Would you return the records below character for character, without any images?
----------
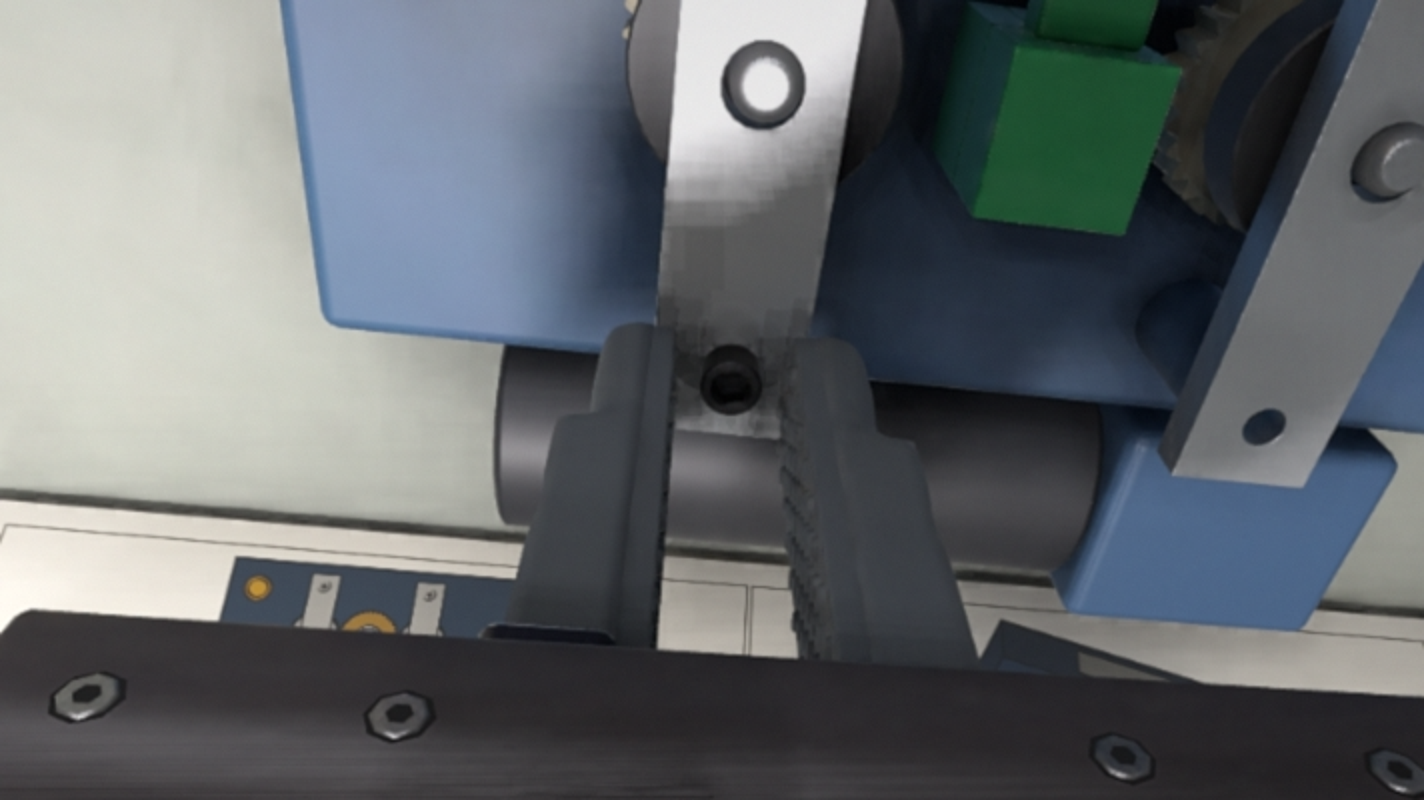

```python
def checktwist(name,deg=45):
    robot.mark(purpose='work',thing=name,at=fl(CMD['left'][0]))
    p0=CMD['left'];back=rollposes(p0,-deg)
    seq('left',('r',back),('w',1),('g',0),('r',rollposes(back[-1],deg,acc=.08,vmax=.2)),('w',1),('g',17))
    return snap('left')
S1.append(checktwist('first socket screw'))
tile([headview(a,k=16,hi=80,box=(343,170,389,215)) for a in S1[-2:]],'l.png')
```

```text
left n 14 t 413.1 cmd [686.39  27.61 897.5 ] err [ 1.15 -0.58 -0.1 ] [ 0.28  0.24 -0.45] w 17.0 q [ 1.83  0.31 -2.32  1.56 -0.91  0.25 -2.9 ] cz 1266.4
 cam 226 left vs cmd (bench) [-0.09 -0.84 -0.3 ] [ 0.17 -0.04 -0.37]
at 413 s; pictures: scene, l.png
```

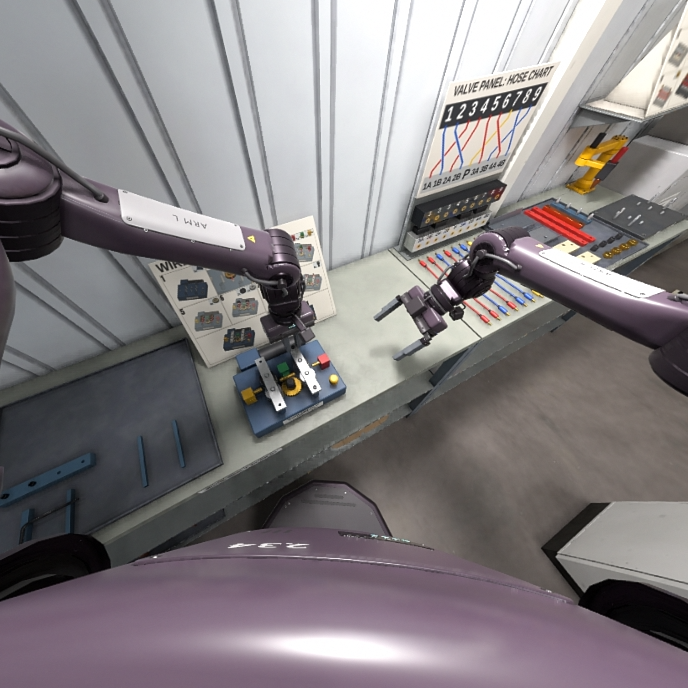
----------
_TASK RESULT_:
```python
def checktwist(name,deg=45):
    robot.mark(purpose='work',thing=name,at=fl(CMD['left'][0]))
    p0=CMD['left'];back=rollposes(p0,-deg)
    seq('left',('r',back),('w',1),('g',0),('r',rollposes(back[-1],deg,acc=.08,vmax=.2)),('w',1),('g',17))
    return snap('left')
S1.append(checktwist('first socket screw'))
tile([headview(a,k=16,hi=80,box=(343,170,389,215)) for a in S1[-2:]],'l.png')
```

```text
left n 14 t 413.1 cmd [686.39  27.61 897.5 ] err [ 1.15 -0.58 -0.1 ] [ 0.28  0.24 -0.45] w 17.0 q [ 1.83  0.31 -2.32  1.56 -0.91  0.25 -2.9 ] cz 1266.4
 cam 226 left vs cmd (bench) [-0.09 -0.84 -0.3 ] [ 0.17 -0.04 -0.37]
at 413 s; pictures: scene, l.png
```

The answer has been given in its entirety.